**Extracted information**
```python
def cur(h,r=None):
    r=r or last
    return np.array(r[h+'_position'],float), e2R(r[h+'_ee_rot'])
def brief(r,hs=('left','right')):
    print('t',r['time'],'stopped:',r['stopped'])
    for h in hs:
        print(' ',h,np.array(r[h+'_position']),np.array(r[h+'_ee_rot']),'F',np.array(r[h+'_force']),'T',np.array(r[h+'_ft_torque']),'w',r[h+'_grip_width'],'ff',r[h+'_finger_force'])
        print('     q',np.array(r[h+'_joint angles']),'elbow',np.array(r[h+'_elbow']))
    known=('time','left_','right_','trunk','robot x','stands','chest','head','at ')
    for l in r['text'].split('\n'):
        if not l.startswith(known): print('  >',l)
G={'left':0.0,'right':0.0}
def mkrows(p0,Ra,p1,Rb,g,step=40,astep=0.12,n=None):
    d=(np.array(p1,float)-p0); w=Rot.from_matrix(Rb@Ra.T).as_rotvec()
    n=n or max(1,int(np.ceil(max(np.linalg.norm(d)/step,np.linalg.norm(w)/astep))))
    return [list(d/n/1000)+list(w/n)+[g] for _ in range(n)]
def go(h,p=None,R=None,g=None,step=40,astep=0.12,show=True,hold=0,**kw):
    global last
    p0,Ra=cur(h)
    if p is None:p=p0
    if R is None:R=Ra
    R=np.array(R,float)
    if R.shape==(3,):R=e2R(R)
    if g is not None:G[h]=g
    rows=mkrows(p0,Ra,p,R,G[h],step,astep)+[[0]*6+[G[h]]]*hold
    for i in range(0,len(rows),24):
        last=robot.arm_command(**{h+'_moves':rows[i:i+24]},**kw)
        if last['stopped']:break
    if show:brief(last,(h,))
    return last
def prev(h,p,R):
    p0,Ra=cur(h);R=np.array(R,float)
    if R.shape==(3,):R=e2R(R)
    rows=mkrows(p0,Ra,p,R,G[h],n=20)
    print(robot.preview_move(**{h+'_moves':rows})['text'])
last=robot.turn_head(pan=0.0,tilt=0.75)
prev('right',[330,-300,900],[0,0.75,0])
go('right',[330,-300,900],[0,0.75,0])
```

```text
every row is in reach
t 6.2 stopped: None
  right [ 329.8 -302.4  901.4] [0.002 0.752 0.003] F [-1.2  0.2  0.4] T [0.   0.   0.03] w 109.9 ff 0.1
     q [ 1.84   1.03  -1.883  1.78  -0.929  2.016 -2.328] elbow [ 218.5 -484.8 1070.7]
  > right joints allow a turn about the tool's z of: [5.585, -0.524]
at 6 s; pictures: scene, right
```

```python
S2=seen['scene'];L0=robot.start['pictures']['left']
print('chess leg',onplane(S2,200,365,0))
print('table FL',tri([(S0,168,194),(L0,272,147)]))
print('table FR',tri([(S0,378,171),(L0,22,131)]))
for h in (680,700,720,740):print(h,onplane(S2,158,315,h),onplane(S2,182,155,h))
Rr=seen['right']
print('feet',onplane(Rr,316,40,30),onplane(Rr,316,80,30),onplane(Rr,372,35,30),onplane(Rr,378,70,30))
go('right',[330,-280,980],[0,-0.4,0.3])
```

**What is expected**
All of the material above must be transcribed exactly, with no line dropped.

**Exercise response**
```python
def cur(h,r=None):
    r=r or last
    return np.array(r[h+'_position'],float), e2R(r[h+'_ee_rot'])
def brief(r,hs=('left','right')):
    print('t',r['time'],'stopped:',r['stopped'])
    for h in hs:
        print(' ',h,np.array(r[h+'_position']),np.array(r[h+'_ee_rot']),'F',np.array(r[h+'_force']),'T',np.array(r[h+'_ft_torque']),'w',r[h+'_grip_width'],'ff',r[h+'_finger_force'])
        print('     q',np.array(r[h+'_joint angles']),'elbow',np.array(r[h+'_elbow']))
    known=('time','left_','right_','trunk','robot x','stands','chest','head','at ')
    for l in r['text'].split('\n'):
        if not l.startswith(known): print('  >',l)
G={'left':0.0,'right':0.0}
def mkrows(p0,Ra,p1,Rb,g,step=40,astep=0.12,n=None):
    d=(np.array(p1,float)-p0); w=Rot.from_matrix(Rb@Ra.T).as_rotvec()
    n=n or max(1,int(np.ceil(max(np.linalg.norm(d)/step,np.linalg.norm(w)/astep))))
    return [list(d/n/1000)+list(w/n)+[g] for _ in range(n)]
def go(h,p=None,R=None,g=None,step=40,astep=0.12,show=True,hold=0,**kw):
    global last
    p0,Ra=cur(h)
    if p is None:p=p0
    if R is None:R=Ra
    R=np.array(R,float)
    if R.shape==(3,):R=e2R(R)
    if g is not None:G[h]=g
    rows=mkrows(p0,Ra,p,R,G[h],step,astep)+[[0]*6+[G[h]]]*hold
    for i in range(0,len(rows),24):
        last=robot.arm_command(**{h+'_moves':rows[i:i+24]},**kw)
        if last['stopped']:break
    if show:brief(last,(h,))
    return last
def prev(h,p,R):
    p0,Ra=cur(h);R=np.array(R,float)
    if R.shape==(3,):R=e2R(R)
    rows=mkrows(p0,Ra,p,R,G[h],n=20)
    print(robot.preview_move(**{h+'_moves':rows})['text'])
last=robot.turn_head(pan=0.0,tilt=0.75)
prev('right',[330,-300,900],[0,0.75,0])
go('right',[330,-300,900],[0,0.75,0])
```

```text
every row is in reach
t 6.2 stopped: None
  right [ 329.8 -302.4  901.4] [0.002 0.752 0.003] F [-1.2  0.2  0.4] T [0.   0.   0.03] w 109.9 ff 0.1
     q [ 1.84   1.03  -1.883  1.78  -0.929  2.016 -2.328] elbow [ 218.5 -484.8 1070.7]
  > right joints allow a turn about the tool's z of: [5.585, -0.524]
at 6 s; pictures: scene, right
```

```python
S2=seen['scene'];L0=robot.start['pictures']['left']
print('chess leg',onplane(S2,200,365,0))
print('table FL',tri([(S0,168,194),(L0,272,147)]))
print('table FR',tri([(S0,378,171),(L0,22,131)]))
for h in (680,700,720,740):print(h,onplane(S2,158,315,h),onplane(S2,182,155,h))
Rr=seen['right']
print('feet',onplane(Rr,316,40,30),onplane(Rr,316,80,30),onplane(Rr,372,35,30),onplane(Rr,378,70,30))
go('right',[330,-280,980],[0,-0.4,0.3])
```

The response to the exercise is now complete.